There is evidence that suggests low levels of cardiac fitness predispose to maladaptive cardiac remodeling typically manifest as concentric remodeling and concentric hypertrophy and increased ventricular stiffness and diastolic dysfunction.
Lovic and Kokkinos and co workers correctly point out that the cardiac hypertrophy consequent to high blood pressure differs from the typical physiological cardiac hypertrophy of the endurance athlete realizing that extreme examples of the latter can be difficult to distinguish from the former.
Lovic et al makes the following argument in a 2016 issue of the Journal of Hypertension.
Low fitness level individuals will reach a systolic blood pressure of 150 at low levels of exercise, e.g. 4-5 METS , which are levels commonly encountered in some activities of everyday living.
150 systolic blood pressure is necessary to trigger cardiac remodeling. Individuals, who are more fit, are able to do that level of work without that degree of BP rise. So individuals with low fitness may spend considerable time each day with a BP of sufficient magnitude to trigger hypertrophic changes in the left ventricle, even though their BP as measured in their doctor's office may be normal.

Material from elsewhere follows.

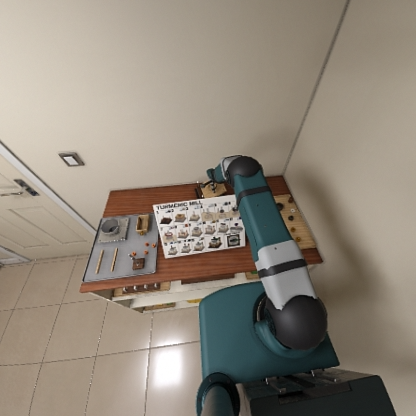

Their data (1) found an inverse relationship between exercise capacity, blood pressure response to exercise and left ventricular mass.Further, they have published data that showed 16 weeks of aerobic training resulted in subjects having a significantly lower blood pressure level when they exercised at the every day activity level of 3-5 METS. A reduction in previously elevated left ventricular mass was also shown.
Other data consistent with this notion comes from a study by Brinker et al ( 2) from Southwestern Medical School in Dallas. They studied subjects aged 42 -67 years of age with stress testing and echocardiography. Those individuals in the lowest fitness category ( they divided the group into 3 fitness levels ) had 40 % concentric hypertrophy as well as a 9% prevalence of diastolic dysfunction ( as defined by the e/a ratio on mitral valve echo flow studies)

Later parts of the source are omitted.